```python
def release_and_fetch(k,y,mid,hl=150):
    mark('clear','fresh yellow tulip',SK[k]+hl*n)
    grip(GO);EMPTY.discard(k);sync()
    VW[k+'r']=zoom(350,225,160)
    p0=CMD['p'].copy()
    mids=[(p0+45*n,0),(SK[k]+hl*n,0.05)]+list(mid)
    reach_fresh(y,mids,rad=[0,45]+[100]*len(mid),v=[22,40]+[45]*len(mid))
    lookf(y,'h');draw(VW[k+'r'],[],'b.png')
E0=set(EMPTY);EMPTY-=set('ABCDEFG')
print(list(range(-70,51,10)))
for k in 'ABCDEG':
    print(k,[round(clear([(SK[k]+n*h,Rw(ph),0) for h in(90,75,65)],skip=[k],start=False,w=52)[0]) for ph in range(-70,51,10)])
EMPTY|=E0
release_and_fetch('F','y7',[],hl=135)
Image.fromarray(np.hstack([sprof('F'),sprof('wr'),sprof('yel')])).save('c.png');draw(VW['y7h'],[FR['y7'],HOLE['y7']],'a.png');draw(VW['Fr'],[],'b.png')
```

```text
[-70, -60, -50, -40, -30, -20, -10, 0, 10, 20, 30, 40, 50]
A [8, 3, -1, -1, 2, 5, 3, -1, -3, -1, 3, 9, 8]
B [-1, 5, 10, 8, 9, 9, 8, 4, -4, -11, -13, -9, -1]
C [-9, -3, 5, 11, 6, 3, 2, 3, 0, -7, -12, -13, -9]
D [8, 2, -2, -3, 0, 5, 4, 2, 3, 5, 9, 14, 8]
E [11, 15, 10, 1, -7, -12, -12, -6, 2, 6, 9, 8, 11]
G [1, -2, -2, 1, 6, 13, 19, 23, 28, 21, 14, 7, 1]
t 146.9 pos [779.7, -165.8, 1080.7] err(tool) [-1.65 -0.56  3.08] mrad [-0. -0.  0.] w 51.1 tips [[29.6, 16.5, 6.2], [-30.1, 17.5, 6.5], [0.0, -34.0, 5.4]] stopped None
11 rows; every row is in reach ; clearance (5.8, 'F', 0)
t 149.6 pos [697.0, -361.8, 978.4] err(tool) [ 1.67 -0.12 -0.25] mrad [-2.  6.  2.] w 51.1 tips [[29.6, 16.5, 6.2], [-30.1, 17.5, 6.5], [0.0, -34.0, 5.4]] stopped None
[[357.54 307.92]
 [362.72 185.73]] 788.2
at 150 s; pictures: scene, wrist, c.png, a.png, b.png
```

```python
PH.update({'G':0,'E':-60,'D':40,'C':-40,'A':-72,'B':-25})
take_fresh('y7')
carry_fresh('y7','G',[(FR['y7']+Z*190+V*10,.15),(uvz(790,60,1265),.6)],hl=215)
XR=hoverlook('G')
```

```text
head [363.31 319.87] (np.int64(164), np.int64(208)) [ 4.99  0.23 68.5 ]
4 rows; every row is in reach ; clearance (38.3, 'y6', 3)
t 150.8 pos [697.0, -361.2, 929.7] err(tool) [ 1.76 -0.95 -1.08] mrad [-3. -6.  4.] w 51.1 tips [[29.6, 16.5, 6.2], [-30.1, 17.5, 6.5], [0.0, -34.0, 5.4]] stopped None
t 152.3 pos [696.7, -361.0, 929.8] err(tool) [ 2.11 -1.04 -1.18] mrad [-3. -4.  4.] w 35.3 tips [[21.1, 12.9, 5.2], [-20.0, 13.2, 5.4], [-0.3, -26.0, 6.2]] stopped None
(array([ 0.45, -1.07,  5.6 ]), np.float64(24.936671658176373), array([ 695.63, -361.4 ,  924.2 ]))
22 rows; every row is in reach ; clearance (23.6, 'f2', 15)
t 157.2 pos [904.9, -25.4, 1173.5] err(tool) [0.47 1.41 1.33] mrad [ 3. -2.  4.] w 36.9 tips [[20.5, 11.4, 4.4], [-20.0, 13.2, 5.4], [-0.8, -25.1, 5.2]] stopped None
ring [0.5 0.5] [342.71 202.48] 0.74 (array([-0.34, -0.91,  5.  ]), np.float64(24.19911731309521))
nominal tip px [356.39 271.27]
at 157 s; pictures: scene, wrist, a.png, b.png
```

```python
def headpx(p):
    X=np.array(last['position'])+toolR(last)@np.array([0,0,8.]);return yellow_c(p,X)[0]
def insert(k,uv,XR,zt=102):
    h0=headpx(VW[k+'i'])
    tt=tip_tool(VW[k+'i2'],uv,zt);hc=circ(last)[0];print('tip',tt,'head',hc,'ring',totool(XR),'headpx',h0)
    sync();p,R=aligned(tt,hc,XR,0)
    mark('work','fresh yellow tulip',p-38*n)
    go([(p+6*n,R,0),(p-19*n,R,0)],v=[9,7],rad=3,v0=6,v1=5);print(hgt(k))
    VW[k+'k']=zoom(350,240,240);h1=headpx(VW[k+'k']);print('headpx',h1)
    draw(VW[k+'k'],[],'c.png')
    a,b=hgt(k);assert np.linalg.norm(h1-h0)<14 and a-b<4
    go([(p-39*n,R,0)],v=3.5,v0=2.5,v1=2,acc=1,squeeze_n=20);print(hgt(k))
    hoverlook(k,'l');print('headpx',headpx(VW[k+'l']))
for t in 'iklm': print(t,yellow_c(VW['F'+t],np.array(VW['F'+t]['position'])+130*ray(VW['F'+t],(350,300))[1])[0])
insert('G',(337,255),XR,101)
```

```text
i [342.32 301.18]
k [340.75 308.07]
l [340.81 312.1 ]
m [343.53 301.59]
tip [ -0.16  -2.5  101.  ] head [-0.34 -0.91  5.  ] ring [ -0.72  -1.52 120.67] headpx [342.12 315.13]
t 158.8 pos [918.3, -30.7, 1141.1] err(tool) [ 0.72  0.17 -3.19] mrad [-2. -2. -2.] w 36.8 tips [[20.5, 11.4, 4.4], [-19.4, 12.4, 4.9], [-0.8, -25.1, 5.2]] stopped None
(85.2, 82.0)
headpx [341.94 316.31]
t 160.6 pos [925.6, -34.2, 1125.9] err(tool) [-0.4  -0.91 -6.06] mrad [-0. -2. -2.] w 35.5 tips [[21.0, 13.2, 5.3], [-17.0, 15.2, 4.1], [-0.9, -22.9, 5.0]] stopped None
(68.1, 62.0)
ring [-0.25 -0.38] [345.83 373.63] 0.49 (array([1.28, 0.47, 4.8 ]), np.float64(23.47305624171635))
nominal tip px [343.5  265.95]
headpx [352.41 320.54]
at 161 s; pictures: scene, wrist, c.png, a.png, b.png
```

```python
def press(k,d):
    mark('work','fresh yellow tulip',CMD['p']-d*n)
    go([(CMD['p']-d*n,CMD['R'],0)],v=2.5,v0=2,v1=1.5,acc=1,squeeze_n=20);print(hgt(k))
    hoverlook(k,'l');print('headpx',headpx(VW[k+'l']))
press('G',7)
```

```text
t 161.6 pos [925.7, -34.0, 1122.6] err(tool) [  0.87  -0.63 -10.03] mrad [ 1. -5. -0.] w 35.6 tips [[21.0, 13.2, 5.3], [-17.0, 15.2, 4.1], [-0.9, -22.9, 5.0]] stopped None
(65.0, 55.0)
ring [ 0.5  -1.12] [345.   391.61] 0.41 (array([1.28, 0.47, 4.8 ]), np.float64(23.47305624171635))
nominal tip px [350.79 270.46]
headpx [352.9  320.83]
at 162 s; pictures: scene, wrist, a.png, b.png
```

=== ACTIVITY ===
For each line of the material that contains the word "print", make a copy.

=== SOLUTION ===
print(list(range(-70,51,10)))
    print(k,[round(clear([(SK[k]+n*h,Rw(ph),0) for h in(90,75,65)],skip=[k],start=False,w=52)[0]) for ph in range(-70,51,10)])
    tt=tip_tool(VW[k+'i2'],uv,zt);hc=circ(last)[0];print('tip',tt,'head',hc,'ring',totool(XR),'headpx',h0)
    go([(p+6*n,R,0),(p-19*n,R,0)],v=[9,7],rad=3,v0=6,v1=5);print(hgt(k))
    VW[k+'k']=zoom(350,240,240);h1=headpx(VW[k+'k']);print('headpx',h1)
    go([(p-39*n,R,0)],v=3.5,v0=2.5,v1=2,acc=1,squeeze_n=20);print(hgt(k))
    hoverlook(k,'l');print('headpx',headpx(VW[k+'l']))
for t in 'iklm': print(t,yellow_c(VW['F'+t],np.array(VW['F'+t]['position'])+130*ray(VW['F'+t],(350,300))[1])[0])
    go([(CMD['p']-d*n,CMD['R'],0)],v=2.5,v0=2,v1=1.5,acc=1,squeeze_n=20);print(hgt(k))
    hoverlook(k,'l');print('headpx',headpx(VW[k+'l']))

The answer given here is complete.